Business Standard (New Delhi) | January 13, 2008

India, EU to make trade pact offers in February

But different regulations in EU countries may slow the talks

BS Reporter

Even as experts doubt the possibility of a “deep free trade agreement” between India and the European Union (EU), both sides are likely to exchange offers on goods and services by the end of the next month.

The EU is India’s largest trading partner and accounts for one-fifth of its exports. Trade experts feel an India-EU FTA will be economically beneficial if only the treaty is “deep”, going beyond lowering tariffs and includes topics like regulatory frameworks, non-tariff barriers, as well as investment and competition policies.
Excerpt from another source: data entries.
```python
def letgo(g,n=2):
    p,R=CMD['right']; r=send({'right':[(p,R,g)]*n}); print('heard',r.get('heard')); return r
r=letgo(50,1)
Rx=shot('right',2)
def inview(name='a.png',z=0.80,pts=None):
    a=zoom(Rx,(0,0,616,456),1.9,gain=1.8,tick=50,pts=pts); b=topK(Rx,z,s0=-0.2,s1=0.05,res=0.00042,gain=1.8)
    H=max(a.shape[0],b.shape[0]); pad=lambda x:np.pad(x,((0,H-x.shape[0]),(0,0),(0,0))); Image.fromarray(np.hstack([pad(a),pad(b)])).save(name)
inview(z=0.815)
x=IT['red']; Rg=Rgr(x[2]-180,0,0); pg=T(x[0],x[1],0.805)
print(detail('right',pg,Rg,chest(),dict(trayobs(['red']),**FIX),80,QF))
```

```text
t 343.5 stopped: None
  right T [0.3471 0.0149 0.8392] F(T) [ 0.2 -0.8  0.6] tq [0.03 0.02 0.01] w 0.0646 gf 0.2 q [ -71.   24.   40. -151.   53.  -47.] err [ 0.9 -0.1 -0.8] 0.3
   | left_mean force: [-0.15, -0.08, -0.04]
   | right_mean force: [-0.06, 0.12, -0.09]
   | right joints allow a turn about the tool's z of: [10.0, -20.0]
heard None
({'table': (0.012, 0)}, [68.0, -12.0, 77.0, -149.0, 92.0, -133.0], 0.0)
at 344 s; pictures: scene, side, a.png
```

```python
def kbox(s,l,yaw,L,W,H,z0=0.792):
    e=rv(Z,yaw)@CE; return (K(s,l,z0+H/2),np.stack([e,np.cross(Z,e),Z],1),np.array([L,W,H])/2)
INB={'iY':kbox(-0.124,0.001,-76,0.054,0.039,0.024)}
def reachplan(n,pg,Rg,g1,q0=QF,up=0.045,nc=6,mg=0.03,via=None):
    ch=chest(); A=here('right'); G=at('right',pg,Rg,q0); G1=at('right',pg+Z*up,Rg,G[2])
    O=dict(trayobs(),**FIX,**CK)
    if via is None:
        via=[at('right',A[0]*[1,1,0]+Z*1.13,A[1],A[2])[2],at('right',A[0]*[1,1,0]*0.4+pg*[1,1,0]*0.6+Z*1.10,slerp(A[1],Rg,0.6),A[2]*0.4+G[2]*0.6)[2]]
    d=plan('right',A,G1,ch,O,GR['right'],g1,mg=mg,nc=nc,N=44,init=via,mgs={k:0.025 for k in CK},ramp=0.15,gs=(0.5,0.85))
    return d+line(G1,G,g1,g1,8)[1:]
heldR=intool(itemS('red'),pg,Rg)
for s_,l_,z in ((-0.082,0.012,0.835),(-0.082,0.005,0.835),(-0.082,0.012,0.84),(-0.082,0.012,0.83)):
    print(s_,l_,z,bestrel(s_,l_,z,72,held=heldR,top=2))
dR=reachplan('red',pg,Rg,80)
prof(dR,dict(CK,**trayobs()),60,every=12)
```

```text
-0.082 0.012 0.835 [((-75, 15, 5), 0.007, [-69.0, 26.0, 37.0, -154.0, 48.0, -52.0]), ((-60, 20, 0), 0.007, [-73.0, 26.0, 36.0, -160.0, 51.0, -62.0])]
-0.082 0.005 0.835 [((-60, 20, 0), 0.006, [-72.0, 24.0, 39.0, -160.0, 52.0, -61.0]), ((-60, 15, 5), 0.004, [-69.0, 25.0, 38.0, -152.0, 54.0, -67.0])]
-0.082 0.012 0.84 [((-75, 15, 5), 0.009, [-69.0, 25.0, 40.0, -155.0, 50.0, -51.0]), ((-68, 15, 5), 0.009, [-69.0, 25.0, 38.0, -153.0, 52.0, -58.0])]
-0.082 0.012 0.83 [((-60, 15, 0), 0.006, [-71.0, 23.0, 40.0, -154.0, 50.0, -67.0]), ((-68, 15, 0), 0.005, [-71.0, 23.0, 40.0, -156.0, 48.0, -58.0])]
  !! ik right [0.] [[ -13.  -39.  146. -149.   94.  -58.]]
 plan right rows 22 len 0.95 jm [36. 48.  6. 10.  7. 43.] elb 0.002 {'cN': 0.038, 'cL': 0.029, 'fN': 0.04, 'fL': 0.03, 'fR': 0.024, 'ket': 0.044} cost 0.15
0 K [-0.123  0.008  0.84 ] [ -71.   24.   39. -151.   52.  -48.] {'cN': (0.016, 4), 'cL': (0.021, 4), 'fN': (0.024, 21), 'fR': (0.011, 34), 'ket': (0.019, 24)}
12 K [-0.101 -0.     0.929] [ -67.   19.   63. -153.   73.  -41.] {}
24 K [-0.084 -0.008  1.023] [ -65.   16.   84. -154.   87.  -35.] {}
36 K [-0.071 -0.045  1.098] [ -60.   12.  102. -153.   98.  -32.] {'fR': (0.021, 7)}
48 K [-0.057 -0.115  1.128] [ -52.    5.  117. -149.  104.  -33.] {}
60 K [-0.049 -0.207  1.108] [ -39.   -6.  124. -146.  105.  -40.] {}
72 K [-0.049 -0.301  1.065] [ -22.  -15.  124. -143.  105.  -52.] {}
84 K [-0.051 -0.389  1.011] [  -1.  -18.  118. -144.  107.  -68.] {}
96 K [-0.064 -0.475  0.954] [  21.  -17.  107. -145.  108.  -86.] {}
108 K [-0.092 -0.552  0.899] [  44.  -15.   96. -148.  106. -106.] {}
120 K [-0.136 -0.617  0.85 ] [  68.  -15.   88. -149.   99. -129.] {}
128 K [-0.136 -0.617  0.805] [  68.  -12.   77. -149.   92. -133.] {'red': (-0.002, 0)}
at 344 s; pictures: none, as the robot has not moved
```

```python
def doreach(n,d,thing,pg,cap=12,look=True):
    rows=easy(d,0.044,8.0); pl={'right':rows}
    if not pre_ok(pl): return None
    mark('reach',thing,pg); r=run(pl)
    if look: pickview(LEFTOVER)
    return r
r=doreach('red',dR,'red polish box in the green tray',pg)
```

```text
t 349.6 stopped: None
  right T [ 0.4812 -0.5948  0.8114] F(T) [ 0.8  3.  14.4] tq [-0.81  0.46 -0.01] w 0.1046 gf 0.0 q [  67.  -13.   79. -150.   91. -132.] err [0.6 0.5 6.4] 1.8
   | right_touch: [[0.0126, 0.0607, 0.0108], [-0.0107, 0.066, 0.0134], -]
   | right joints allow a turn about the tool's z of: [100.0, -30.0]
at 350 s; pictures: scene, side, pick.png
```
“We have had three meetings. Offers will be exchanged on goods and services in the next meeting, scheduled by February-end,” said Carlos Bermejo Acosta, counsellor, trade and economic affairs at Delhi-based European Union delegation of the European Commission to India, Bhutan and Nepal. Acosta said the content of the pact was more important than “artificial” timelines.

Commerce Minister Kamal Nath recently said the talks for the FTA were one of the easiest and could be wrapped up by the end of 2008.

“We have no problem with an early conclusion of the negotiations. But we can’t have artificial timelines, which could result in a shallow FTA,” Acosta said.

Acosta said immigration and visa issues could not be included in the negotiations even though India wanted provisions related to the Blue Card visas (similar to green card of the US) to be a part of the talks. “We do not have the mandate to discuss visa issues in the FTA negotiations from the members of the EU,” he said.

Fredrik Erixon, director, European Centre for International Political Economy, Brussels, said a “deep” FTA with the EU was difficult because of different rules and regulations in the 27-member countries.

“Moreover, there is no clear mandate among the EU members on services trade. On the investment front, European bilateral investment treaties are insufficient to promote investment,” added Erixon.

Though the general perception was that agriculture-related issues would not be a problem in the proposed FTA, experts point at high tariffs in the EU on farm products.

“In 2006, most-favoured nation tariffs in the EU on farm products ranged from zero to 427 per cent. India has interests in milk products, garlic and bananas, but the tariffs are very high. Moreover, both sides have imposed a lot of anti-dumping measures on each other,” said Rajesh Chadha, senior fellow, National Centre of Applied Economic Research.